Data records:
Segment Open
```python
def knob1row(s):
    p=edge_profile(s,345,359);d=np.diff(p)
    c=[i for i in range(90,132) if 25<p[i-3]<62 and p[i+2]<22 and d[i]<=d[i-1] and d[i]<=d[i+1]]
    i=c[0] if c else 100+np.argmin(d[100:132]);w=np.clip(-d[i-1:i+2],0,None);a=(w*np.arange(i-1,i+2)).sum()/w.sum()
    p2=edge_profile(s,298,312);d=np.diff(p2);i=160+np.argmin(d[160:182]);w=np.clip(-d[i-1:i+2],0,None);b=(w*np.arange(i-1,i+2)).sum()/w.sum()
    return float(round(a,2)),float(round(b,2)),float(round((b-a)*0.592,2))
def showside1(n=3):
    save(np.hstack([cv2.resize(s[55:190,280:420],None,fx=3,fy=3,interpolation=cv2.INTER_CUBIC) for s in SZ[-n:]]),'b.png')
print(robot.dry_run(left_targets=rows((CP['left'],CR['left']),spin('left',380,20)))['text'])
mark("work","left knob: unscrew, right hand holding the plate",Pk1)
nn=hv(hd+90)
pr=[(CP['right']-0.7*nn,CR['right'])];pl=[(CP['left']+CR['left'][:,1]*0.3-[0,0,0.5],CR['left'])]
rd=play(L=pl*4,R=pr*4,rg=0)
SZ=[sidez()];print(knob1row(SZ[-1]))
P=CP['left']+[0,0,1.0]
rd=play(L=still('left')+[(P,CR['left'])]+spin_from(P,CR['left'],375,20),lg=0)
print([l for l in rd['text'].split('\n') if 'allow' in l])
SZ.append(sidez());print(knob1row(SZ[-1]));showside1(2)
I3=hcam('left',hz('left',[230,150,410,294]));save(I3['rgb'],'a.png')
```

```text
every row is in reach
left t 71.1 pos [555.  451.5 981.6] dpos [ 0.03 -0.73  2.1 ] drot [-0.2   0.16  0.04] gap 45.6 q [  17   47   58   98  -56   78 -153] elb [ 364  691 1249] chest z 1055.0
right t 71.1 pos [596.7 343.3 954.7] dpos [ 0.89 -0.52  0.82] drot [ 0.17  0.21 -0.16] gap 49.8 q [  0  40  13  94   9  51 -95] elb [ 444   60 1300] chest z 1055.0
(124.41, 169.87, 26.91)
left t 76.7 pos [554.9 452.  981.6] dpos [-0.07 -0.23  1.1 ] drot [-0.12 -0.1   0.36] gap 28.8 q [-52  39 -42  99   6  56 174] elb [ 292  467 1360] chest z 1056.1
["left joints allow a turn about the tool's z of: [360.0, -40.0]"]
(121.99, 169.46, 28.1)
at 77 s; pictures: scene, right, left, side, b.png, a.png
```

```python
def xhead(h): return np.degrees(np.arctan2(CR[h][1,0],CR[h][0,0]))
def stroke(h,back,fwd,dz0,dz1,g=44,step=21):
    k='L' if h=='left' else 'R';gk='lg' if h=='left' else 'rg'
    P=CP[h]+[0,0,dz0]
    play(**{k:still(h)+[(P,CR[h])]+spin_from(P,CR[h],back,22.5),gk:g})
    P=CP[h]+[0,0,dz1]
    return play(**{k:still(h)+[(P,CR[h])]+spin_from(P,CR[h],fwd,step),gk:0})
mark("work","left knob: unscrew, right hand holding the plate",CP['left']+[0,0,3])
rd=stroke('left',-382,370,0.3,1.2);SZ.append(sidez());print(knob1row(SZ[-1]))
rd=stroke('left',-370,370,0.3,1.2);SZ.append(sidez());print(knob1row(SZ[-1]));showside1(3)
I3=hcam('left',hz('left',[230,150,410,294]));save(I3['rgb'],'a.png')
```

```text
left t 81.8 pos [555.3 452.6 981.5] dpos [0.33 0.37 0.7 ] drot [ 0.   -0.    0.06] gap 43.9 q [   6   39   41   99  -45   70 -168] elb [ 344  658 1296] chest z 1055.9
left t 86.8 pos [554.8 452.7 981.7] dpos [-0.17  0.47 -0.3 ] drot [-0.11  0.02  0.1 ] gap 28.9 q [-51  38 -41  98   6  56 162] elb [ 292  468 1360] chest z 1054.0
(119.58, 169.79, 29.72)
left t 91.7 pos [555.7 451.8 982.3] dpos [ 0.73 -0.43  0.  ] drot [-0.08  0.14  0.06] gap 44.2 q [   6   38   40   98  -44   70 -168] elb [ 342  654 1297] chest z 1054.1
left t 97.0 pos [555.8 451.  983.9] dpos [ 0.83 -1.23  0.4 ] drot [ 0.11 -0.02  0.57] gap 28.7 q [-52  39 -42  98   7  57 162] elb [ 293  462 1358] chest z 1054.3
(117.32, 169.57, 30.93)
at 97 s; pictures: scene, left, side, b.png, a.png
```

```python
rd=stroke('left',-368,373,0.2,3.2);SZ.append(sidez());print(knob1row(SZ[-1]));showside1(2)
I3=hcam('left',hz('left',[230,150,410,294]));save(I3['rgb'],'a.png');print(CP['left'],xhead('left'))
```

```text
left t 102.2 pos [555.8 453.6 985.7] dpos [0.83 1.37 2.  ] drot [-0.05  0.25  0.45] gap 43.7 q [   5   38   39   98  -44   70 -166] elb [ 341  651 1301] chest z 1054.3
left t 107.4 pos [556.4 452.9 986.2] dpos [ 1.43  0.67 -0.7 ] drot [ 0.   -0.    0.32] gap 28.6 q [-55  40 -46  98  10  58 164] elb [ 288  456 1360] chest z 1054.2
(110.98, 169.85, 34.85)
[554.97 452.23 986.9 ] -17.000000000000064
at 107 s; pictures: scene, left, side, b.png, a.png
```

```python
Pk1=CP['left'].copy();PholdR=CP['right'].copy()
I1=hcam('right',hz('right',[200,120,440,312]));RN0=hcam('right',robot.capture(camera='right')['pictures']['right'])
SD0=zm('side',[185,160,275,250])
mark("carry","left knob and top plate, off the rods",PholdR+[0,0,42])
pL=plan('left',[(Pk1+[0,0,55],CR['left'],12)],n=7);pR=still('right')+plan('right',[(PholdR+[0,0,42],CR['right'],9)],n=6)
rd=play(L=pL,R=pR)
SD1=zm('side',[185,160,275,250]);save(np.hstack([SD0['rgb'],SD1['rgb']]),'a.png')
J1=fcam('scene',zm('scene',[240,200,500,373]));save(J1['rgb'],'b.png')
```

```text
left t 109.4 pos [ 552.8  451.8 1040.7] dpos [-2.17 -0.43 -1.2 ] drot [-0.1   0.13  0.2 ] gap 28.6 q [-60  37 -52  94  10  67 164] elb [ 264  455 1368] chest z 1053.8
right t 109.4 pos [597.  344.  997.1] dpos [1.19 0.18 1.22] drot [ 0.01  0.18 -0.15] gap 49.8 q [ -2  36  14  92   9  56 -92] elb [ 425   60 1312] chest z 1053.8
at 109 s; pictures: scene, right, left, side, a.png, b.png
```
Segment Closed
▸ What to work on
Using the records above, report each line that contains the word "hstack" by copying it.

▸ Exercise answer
    save(np.hstack([cv2.resize(s[55:190,280:420],None,fx=3,fy=3,interpolation=cv2.INTER_CUBIC) for s in SZ[-n:]]),'b.png')
SD1=zm('side',[185,160,275,250]);save(np.hstack([SD0['rgb'],SD1['rgb']]),'a.png')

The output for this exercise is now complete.